Chociaż zawsze wyglądałam w miarę szczupło, to na przestrzeni ostatnich 8 lat moja waga potrafiła zmieniać się o około 10 kg. To dużo, ponieważ oznacza to wahania o kilka rozmiarów, a więc w grę wchodzi wymiana całej garderoby. I tak też było: pamiętam, jak kupowałam XS oraz L. Na dłuższą metę to naprawdę mało ekonomiczna opcja, bo wymaga częstych zakupów. Chociaż oczywiście kupowania (zwłaszcza pięknych rzeczy) jest wspaniałe. Jednak był taki moment, że miałam w szafie zdublowane garderoby – jedną w rozmiarze S, a drugą w L.
Wiem, że waga nie jest dobrym wyznacznikiem i tak naprawdę powinnam się mierzyć, ale mam ten problem, że nie potrafię zmierzyć się dwa razy dokładnie w tym samym miejscu. Za to cyferki na wadze mniej więcej zgadzają się z tym, jak leżą na mnie ubrania, więc dla uproszenia uznaję je za miarodajne.
Najmniej ważyłam zaraz po maturze: 54–55 kg. Stres zawsze przyczynia się u mnie do przyśpieszenia przemiany materii. Pamiętam, że pochłaniałam w tamtym czasie dzikie ilości jedzenia i non stop chudłam, chociaż nie potrafiłam przebiec wtedy bez zatrzymania więcej niż 20 minut (ale przynajmniej biegałam 4–5 razy w tygodniu). Na studiach wagę niewymagającą większych zmian w garderobie utrzymywałam dzięki odbywającym się dwa razy w roku festiwalom w bibliotekach, czyli po prostu dzięki stresowi, którzy towarzyszył sesji. Oczywiście zimą trochę tyłam, a latem chudłam – normalne.
Niestety, człowiek się starzeje i kończy studia Nie chcę tutaj wchodzić w żadne kontrowersje. Ja się po prostu najlepiej czuję w rozmiarze S/M. Mniej więcej 1,5 roku, może 2 lata po obronieniu magisterki osiągnęłam stanowczo za dużą jak na mnie wagę – czyli po prostu przestałam się mieścić w swoje ubrania.
Był grudzień 2013 r. Potrzebowałam przezimować do marca 2014 r. – i wtedy zabrałam się za siebie.

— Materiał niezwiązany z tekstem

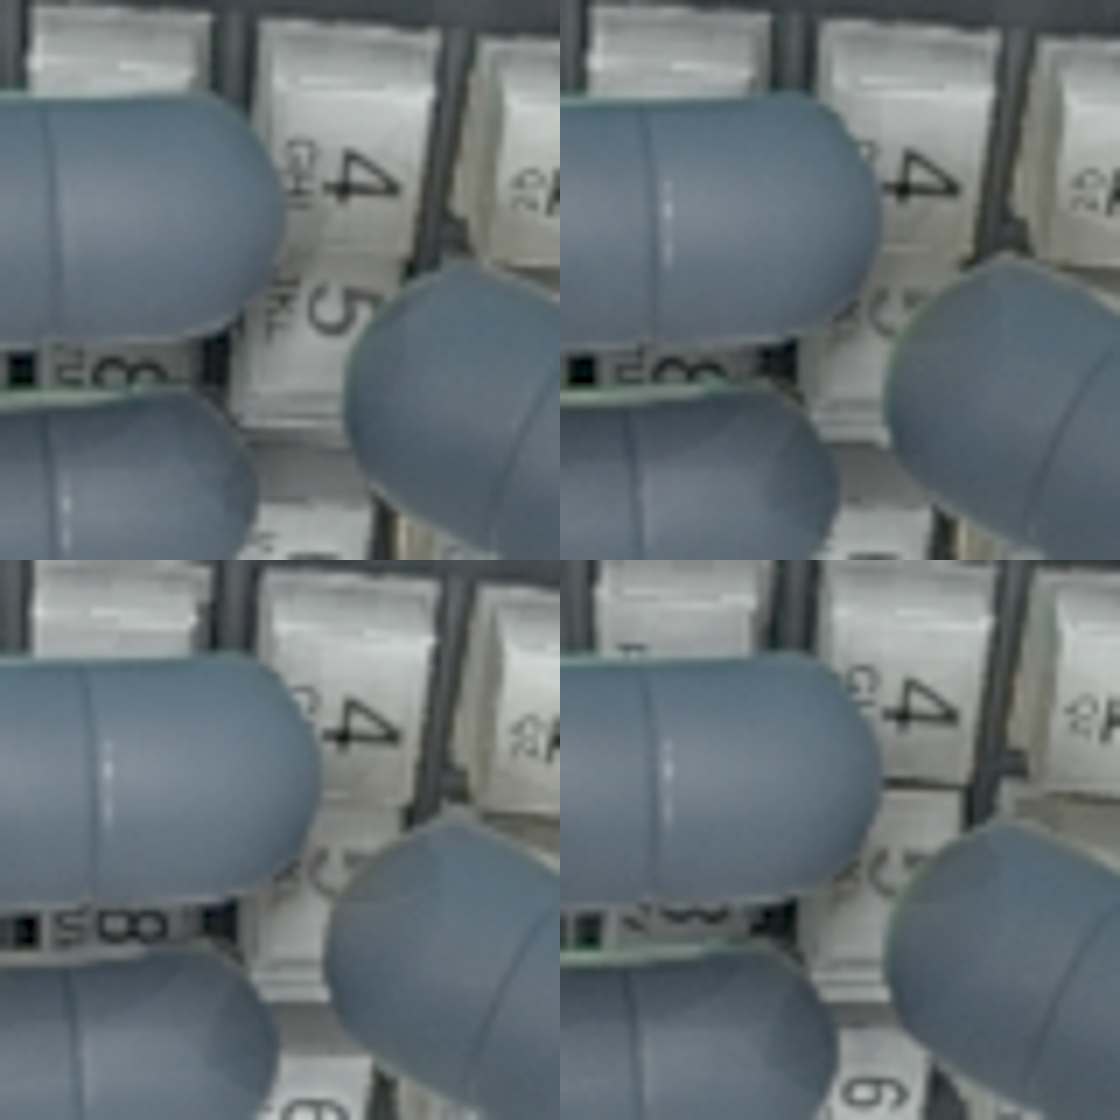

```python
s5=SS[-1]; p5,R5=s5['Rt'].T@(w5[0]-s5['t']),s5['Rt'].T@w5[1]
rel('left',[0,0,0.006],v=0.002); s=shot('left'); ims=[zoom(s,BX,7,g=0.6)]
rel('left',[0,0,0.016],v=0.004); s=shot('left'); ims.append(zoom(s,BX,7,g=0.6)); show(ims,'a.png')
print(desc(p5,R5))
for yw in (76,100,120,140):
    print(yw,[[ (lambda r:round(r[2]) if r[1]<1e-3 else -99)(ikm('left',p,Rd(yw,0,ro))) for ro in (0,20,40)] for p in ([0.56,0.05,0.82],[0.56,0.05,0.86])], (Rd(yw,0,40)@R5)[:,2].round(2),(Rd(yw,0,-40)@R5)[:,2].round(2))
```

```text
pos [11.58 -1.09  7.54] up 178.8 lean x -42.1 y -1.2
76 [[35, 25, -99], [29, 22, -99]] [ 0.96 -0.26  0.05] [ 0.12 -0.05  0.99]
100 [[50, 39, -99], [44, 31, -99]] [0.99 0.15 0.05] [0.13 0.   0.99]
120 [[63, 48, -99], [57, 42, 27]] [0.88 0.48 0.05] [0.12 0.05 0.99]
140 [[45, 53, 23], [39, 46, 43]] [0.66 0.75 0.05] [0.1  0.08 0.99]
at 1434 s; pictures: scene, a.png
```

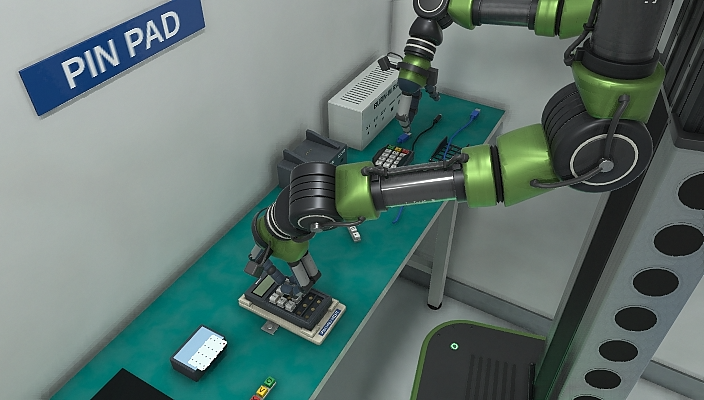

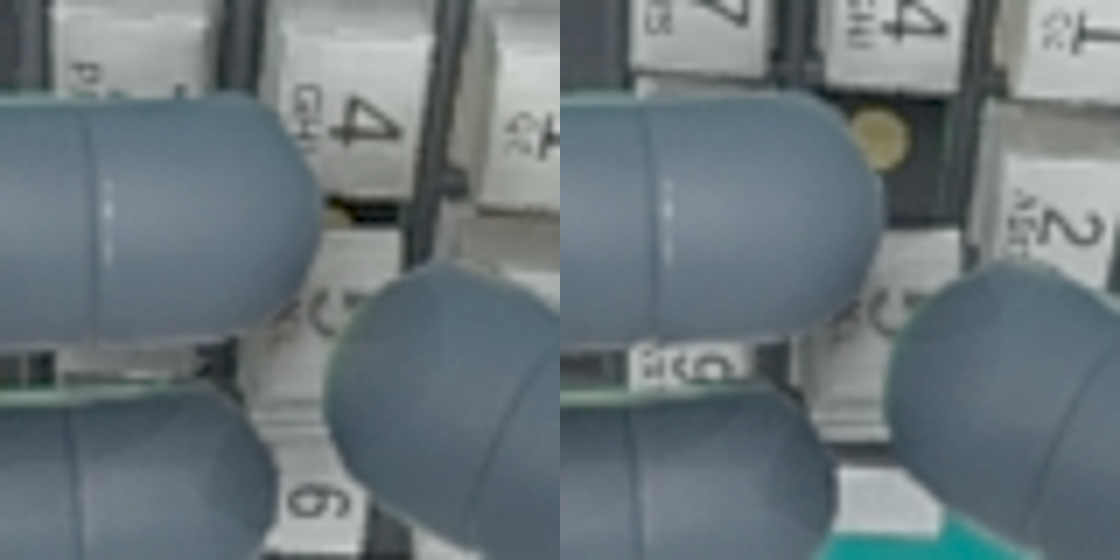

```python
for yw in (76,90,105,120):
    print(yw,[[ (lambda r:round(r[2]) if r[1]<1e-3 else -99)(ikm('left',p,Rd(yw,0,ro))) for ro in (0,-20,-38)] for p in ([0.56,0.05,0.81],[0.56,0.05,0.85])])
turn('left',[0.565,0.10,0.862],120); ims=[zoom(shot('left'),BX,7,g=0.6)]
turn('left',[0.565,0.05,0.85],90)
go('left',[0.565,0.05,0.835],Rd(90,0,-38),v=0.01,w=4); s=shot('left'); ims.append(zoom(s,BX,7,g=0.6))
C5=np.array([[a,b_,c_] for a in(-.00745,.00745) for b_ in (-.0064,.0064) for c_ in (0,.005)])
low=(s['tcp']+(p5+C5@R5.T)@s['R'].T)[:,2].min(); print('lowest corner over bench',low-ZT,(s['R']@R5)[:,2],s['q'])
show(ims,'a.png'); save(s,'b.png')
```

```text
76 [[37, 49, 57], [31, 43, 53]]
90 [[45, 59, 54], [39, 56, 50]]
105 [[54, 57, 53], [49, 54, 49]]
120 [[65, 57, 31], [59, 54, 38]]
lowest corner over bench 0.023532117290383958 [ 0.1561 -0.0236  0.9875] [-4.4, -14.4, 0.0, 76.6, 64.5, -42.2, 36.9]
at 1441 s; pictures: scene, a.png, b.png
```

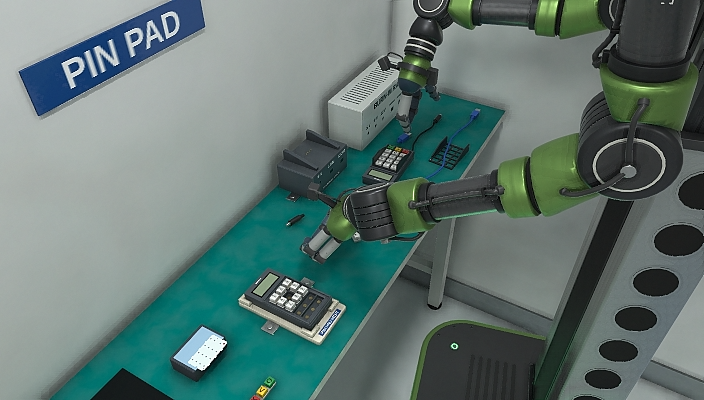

Podobno każda kobieta chce schudnąć „jeszcze 5 kilogramów”, a te ostatnie gubi się zawsze najtrudniej. Dokładnie tak samo było u mnie. Tylko że był jeszcze dodatkowy problem: nie chciałam przejść na żadną dietę. Nie interesowało mnie jedzenie według planu ułożonego przez dietetyczkę, ważenie sałaty i przechodzenie efektu jojo po zakończeniu odchudzania. Chciałam wprowadzić w swoje życie kilka zmian, które pomogą mi utrzymać te zgubione 5 kg na dłużej. Na zawsze.

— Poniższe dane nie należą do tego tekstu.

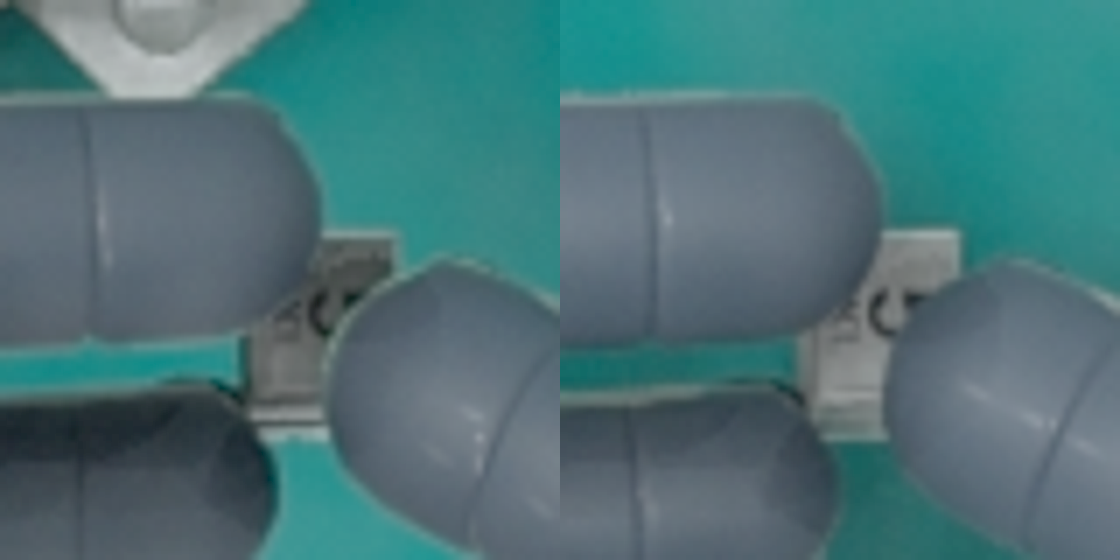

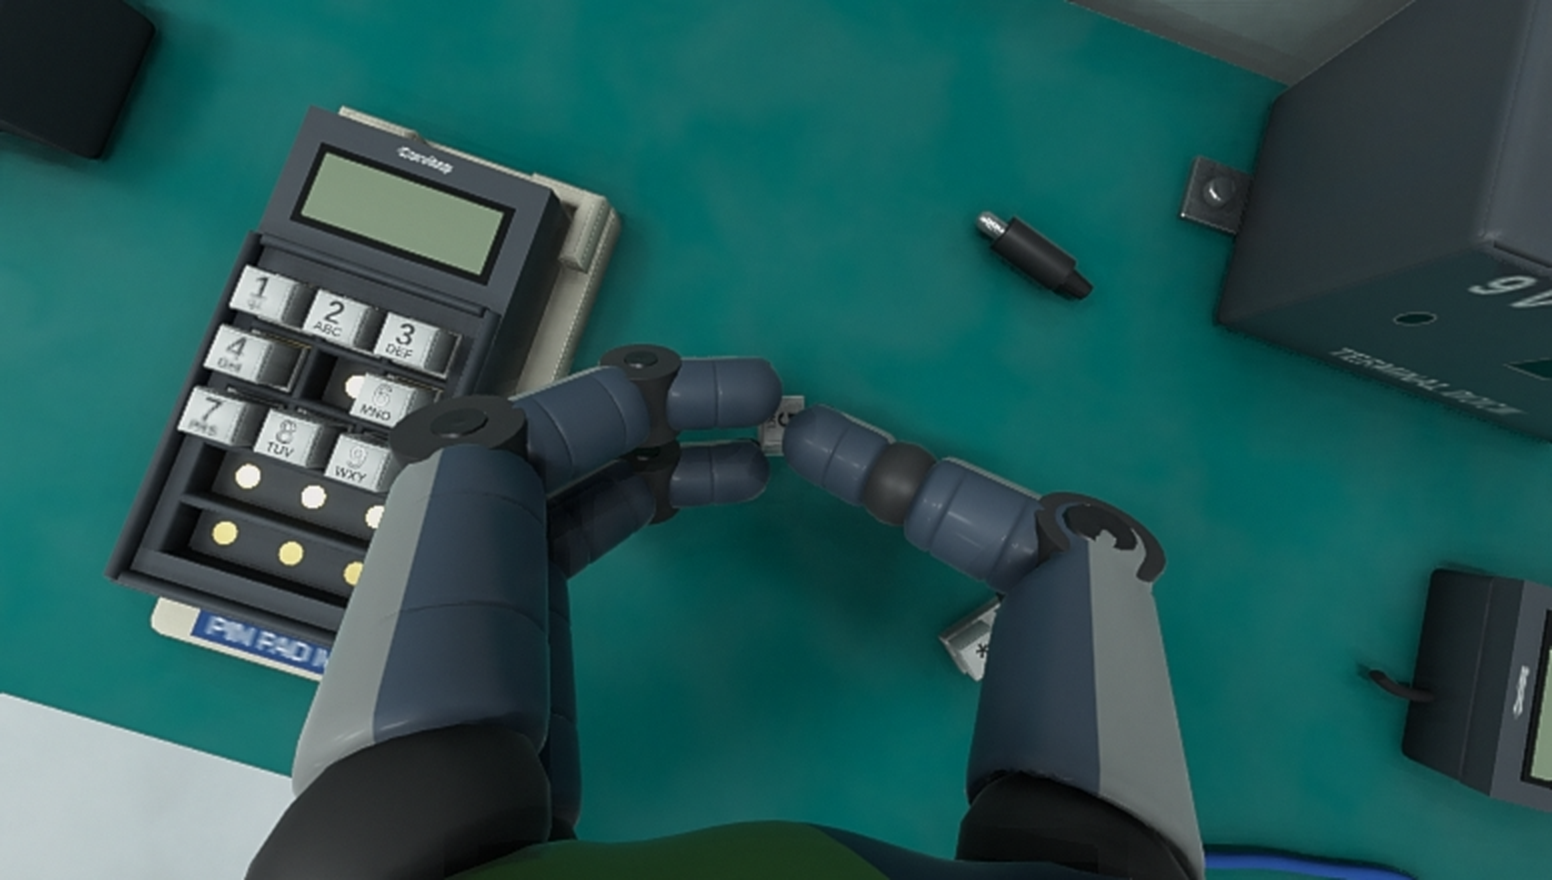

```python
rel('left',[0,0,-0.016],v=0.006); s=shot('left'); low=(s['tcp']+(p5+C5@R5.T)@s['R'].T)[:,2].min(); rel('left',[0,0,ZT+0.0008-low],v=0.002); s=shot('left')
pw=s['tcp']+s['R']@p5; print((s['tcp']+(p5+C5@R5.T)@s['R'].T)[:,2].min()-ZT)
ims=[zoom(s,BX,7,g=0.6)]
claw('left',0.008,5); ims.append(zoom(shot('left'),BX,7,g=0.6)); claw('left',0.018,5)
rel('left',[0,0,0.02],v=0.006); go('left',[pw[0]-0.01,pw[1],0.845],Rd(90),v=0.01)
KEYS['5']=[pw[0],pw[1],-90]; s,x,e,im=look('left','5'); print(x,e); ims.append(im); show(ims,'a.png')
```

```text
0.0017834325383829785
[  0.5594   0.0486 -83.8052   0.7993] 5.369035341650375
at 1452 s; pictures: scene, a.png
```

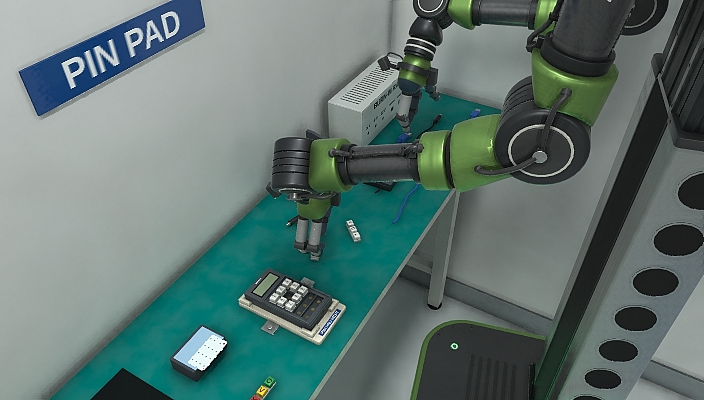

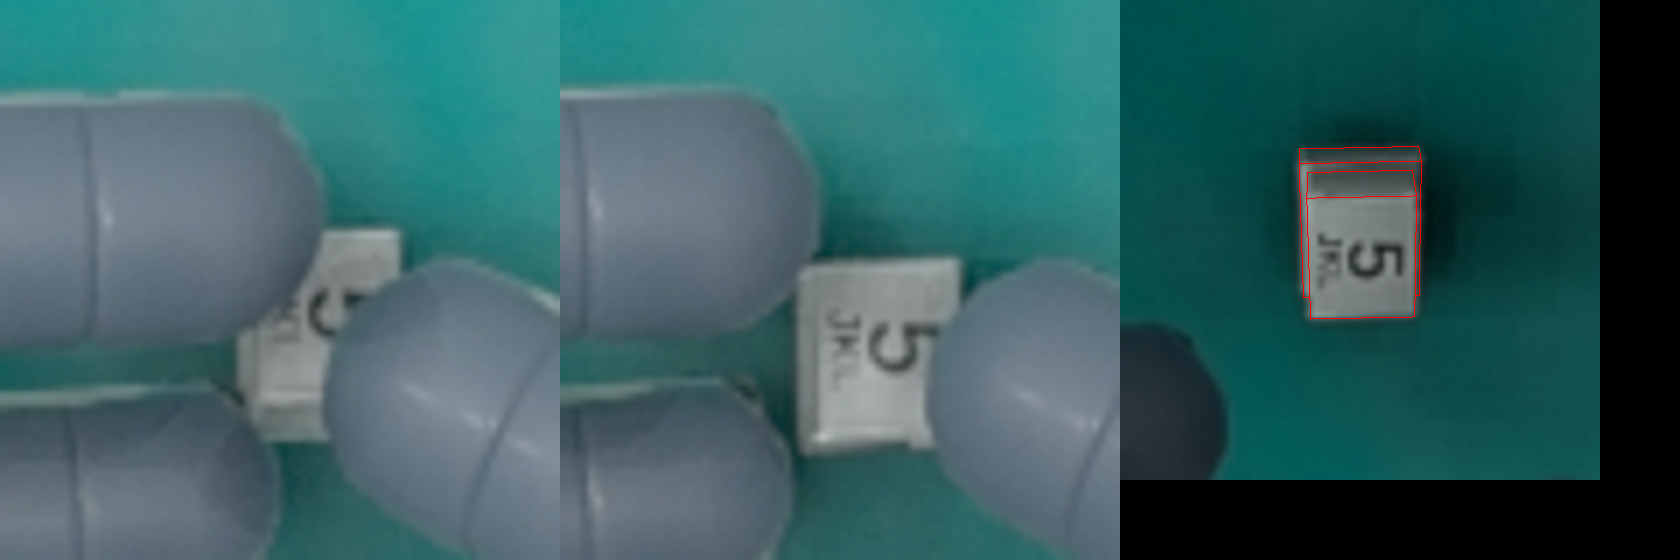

Dzisiaj, po roku, mogę powiedzieć, że się udało. Postanowiłam więc się z Wami podzielić tym, jak to zrobiłam. Okay, trochę też piszę ten post dla siebie: gdybym kiedyś potrzebowała jeszcze raz gubić te 5 kg, to będę miała ściągę.

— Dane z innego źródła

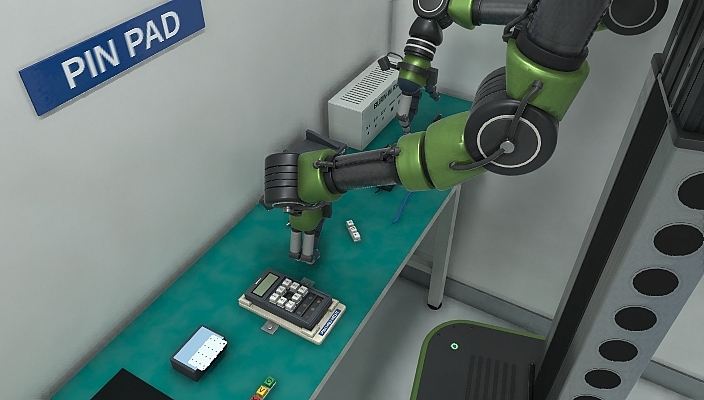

Czego nie musiałam zmieniać?
- Mam farta, bo z domu wyniosłam dość dobre nawyki żywieniowe. Od zawsze jadło się u mnie dużo warzyw i owoców, wielkie porcje zupy i sałatki oraz surówki. Miałam więc dobrą bazę.
- Tak samo w domu króluje głównie picie wody (buzi dla Kropli Beskidu), ewentualnie kawy lub herbaty (ja uwielbiam wszystkie ziołowe).
- Zawsze jakoś tam się trochę ruszałam, więc wdrożenie w życie regularnych treningów nie było dla mnie dużym problemem.
Co zmieniłam?
- Przede wszystkim przeszłam z trybu „trochę się ruszałam” do regularnych ćwiczeń 3 razy w tygodniu. Przez pierwsze pół roku to było tylko bieganie (minimum 30 minut), potem włączyłam też hula-hop. Ostatnio wróciłam na jogę, jeżdżę również na rolkach.
(Okay, muszę się przyznać, że miałam kilka tygodni przerwy w trakcie tego roku. Na szczęście chyba dzięki regularności cały czas mam podkręconą przemianę materii, więc takie okresy bez ćwiczeń nie robią wielkiej różnicy).
- Odstawiłam część węglowodanów – typu bułeczki na śniadanie, makaron na obiad, pizza na kolację. Nie zrozumcie mnie źle. Nadal potrafię pójść na pizzę, popić ją coca-colą, a następnie zamówić nachosy na deser. Tylko że robię to raz w tygodniu, zamiast codziennie zaczynać dzień od kanapek. Więcej na temat odstawienia pszenicy możecie przeczytać w tym poście.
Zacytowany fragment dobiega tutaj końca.